Currently, we search for and aggregate 9,145 keywords. All of these keywords are designed to identeify country-level crises and discrete events. The original list of keywords was oriented towards identifying crisis events, but in different systems (ie., crisis events that could be traced to political systems, economic systems, etc.). That approach has been put on the shelf for the moment, as we do not have enough computing power to search for as many keywords as we would like. We are limited by our basic web hosting service to a certain amount of computer processing minutes a day, and we butt up against that nicely.
Because our country-level intensity is a reflection of an aggregation of keywords and a comparison of that hour’s news cycle churn with a measure of the previous 167 news cycles, our results will be funny until we have enough data to create a solid 7 day base case.
Eventually, we will build upon this discrete event model with a model that does incorporate different national systems; being able to highlight tension within distinct systems is a way of more clearly identifying potential tipping points. These additional systmes will not be entirely comprised of media churn, but other kinds of churn as well (poll numbers, stock movement, currency valuations, etc).

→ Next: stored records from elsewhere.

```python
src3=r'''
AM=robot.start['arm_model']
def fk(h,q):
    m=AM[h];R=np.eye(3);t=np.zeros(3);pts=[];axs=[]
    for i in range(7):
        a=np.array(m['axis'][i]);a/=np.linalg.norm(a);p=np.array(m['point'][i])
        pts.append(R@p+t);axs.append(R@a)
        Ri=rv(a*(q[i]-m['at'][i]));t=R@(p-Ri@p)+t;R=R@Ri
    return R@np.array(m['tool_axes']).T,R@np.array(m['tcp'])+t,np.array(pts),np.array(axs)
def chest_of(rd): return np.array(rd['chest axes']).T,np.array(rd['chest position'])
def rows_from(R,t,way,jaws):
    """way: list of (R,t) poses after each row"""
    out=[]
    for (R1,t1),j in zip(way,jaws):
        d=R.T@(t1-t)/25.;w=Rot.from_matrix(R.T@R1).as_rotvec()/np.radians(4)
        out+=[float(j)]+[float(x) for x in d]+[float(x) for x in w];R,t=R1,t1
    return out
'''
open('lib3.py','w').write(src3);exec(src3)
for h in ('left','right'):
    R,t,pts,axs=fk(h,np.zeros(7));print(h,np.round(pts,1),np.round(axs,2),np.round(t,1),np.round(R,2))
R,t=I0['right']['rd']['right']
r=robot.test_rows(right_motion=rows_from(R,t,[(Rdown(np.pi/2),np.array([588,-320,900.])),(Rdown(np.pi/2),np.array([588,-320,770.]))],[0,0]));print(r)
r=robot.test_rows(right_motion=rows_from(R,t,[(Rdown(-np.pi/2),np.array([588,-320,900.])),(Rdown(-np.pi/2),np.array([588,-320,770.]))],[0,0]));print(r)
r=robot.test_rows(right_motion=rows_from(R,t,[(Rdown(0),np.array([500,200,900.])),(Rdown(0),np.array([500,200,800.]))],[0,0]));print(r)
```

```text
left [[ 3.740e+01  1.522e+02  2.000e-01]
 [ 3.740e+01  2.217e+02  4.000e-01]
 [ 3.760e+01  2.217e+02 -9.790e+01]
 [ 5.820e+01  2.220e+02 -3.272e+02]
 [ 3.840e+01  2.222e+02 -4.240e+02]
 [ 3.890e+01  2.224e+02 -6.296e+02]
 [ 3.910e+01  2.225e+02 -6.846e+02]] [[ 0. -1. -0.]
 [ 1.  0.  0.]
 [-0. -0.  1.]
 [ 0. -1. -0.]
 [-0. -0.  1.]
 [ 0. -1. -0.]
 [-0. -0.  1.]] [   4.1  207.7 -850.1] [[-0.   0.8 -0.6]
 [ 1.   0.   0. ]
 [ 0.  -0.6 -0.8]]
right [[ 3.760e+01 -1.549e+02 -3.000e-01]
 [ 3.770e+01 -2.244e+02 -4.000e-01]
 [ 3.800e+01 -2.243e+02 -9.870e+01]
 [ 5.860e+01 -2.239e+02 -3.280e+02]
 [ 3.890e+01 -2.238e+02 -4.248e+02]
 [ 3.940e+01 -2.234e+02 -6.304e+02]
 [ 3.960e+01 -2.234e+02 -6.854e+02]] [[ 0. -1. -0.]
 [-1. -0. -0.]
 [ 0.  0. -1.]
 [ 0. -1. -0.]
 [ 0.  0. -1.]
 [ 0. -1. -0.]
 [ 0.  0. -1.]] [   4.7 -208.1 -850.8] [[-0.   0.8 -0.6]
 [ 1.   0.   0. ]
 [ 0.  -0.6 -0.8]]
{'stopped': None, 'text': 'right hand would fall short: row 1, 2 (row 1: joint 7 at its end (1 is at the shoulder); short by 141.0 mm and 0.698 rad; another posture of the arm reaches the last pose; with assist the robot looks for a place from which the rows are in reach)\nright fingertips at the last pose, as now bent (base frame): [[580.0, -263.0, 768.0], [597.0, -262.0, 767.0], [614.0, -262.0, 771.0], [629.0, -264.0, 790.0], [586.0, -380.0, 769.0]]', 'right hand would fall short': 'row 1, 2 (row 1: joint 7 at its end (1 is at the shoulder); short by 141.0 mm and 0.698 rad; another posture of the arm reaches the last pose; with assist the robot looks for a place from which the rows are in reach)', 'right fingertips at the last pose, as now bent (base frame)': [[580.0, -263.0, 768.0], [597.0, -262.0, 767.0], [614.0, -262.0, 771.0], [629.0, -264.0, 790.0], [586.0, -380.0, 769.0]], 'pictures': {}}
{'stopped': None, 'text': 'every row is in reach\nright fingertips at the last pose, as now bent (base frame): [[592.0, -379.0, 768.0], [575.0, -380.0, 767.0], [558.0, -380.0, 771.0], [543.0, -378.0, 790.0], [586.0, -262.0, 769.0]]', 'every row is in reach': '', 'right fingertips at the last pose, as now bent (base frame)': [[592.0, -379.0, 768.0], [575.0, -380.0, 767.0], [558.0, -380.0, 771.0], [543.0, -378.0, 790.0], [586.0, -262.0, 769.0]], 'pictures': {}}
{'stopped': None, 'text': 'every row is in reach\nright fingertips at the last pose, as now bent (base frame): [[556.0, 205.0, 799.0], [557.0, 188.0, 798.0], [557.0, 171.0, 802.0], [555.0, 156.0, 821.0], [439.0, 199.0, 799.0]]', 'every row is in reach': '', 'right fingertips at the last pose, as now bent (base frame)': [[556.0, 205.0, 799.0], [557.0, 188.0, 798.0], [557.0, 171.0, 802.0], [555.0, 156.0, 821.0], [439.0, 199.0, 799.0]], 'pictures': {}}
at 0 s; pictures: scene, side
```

Our first map was launched today on our main page. It is a DIY map that has been augmented with data from our model, currently to be updated every two hours, but potentially to be updated more frequently in the near future.
We’ll let you know if something like that happens.
Right now, the map displays the relative intensity of different countries compared to their base case, which is determined for one week’s worth of news stories. Current news getters are protests in Brazil, protests in Thailand and churn regarding the black market in Zimbabwe. Nothing incredibly out of the ordinary.
Some other bigger hits come from Morocco and Slovakia. Our hits from Morocco pop up regarding a story about a former GITMO detainee who was returned to the UK, but who had previously been secretly imprisoned in Morocco. He was accused, in part, of being interested in the construction of nuclear weapons. This could be seen as an erroneous hit, and indicates options for improving the model’s performance. In Slovakia, there was a bad bus crash.
We will continue to improve our model, offer more maps, and explore discrete events as they happen.